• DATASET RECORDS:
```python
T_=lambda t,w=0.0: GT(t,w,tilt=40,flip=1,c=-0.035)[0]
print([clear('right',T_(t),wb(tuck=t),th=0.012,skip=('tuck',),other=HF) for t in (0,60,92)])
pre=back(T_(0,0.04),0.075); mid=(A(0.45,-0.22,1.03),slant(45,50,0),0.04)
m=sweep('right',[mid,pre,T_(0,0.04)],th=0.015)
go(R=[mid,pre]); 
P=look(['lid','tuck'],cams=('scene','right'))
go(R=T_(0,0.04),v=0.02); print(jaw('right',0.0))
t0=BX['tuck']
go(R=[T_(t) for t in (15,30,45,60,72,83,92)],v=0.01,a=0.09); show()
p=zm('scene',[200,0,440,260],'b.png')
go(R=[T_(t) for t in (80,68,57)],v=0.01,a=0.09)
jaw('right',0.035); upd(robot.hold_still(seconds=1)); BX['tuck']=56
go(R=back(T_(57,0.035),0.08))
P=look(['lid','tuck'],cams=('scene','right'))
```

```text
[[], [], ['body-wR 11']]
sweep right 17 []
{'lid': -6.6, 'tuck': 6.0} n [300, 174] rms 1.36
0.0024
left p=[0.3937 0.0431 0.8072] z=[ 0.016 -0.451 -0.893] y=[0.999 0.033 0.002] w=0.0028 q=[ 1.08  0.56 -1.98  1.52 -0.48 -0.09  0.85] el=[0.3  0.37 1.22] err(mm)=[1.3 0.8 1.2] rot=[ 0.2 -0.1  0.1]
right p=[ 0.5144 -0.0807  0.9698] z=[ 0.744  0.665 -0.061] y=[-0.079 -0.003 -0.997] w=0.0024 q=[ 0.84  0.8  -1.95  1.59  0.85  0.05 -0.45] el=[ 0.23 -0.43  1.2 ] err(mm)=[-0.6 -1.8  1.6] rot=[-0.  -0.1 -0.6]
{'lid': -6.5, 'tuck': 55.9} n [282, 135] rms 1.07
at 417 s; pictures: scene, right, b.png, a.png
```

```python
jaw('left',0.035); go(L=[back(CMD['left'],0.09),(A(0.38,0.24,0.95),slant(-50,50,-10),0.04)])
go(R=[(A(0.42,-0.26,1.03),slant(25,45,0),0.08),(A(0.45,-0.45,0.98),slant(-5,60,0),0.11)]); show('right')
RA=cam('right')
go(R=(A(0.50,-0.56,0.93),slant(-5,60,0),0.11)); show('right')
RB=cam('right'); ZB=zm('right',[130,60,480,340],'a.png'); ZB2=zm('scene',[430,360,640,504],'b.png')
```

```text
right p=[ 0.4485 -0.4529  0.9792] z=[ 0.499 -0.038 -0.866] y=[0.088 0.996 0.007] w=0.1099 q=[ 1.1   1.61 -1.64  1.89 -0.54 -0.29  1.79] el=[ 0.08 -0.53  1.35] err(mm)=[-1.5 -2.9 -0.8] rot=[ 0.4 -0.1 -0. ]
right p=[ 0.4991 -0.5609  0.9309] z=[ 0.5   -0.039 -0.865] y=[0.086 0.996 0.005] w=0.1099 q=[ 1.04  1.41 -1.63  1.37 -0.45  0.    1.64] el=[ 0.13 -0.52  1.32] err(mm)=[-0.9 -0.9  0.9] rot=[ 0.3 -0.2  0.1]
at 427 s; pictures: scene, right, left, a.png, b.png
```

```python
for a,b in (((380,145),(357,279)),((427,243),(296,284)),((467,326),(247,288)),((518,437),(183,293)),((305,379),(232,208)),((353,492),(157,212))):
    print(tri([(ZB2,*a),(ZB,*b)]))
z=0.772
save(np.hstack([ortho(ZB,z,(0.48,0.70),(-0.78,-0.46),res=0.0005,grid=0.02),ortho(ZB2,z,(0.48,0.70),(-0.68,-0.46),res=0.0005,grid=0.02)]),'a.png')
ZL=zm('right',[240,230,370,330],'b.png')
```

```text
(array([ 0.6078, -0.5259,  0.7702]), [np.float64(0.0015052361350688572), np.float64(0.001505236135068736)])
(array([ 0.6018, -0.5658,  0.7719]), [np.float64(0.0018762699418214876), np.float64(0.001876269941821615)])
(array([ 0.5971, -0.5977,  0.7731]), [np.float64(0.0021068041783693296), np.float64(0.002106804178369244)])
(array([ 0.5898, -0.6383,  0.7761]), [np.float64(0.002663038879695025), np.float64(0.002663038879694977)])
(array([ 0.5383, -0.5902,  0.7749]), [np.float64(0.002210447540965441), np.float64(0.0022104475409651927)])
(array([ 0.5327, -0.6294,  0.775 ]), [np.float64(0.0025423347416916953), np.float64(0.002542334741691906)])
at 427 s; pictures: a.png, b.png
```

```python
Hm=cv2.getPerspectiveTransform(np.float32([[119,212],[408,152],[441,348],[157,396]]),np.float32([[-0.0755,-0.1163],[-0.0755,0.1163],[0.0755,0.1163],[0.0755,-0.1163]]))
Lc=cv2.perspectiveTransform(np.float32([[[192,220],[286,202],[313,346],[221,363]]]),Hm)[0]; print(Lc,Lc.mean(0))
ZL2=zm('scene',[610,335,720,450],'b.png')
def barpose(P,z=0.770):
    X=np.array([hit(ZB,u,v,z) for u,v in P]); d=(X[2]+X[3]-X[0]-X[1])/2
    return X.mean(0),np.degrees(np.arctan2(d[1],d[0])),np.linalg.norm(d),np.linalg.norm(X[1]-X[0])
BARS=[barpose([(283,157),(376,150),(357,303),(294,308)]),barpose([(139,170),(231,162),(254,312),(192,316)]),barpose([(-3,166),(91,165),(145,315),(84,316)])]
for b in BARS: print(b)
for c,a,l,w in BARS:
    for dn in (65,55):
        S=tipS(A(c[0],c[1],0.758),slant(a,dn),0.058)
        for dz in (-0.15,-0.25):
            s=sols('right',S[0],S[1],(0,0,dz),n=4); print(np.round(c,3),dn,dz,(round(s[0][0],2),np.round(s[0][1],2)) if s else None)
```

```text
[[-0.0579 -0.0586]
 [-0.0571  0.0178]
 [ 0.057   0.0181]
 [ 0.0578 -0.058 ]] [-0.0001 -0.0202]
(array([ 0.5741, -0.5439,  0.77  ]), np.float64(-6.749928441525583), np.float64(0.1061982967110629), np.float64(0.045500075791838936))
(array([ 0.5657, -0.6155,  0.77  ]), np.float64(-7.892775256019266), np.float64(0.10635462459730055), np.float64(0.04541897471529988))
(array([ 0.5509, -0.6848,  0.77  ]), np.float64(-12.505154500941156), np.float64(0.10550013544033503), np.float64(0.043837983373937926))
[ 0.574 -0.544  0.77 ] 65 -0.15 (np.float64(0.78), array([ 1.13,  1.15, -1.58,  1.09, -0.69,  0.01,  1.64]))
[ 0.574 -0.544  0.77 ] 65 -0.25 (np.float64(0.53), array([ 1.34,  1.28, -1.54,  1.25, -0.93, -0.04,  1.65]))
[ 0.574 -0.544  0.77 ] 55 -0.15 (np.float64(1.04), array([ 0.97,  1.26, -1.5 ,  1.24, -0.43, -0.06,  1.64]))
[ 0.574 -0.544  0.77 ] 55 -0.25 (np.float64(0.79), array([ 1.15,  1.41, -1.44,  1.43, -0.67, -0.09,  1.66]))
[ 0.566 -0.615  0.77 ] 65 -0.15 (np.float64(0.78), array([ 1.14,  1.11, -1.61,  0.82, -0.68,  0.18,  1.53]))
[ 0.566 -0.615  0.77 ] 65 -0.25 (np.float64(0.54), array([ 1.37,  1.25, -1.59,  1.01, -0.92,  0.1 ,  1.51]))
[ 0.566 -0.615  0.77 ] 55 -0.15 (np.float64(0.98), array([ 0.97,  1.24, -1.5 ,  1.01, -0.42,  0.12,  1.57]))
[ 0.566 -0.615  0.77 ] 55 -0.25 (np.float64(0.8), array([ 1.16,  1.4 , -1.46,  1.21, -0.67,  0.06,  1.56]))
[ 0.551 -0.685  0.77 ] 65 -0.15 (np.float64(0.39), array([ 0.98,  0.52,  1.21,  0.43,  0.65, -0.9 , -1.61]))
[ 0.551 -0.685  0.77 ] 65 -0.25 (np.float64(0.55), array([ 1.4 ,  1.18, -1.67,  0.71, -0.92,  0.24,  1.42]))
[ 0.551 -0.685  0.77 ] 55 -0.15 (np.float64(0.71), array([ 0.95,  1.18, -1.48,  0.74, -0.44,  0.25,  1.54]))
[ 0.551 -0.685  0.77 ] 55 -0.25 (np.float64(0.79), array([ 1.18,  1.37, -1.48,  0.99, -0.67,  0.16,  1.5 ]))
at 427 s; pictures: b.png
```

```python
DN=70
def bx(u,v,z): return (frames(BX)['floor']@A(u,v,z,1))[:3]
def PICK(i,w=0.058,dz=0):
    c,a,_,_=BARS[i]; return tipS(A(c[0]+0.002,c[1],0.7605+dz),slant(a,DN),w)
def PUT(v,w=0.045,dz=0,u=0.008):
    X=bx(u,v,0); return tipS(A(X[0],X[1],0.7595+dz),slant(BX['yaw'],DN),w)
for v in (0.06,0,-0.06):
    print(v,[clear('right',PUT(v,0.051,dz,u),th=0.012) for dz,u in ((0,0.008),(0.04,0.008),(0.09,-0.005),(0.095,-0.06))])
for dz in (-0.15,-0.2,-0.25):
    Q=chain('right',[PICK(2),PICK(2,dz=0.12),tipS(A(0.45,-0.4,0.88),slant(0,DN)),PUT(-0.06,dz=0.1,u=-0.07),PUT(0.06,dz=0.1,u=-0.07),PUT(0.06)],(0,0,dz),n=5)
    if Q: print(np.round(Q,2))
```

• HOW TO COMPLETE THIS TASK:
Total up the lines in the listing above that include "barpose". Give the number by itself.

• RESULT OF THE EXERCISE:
2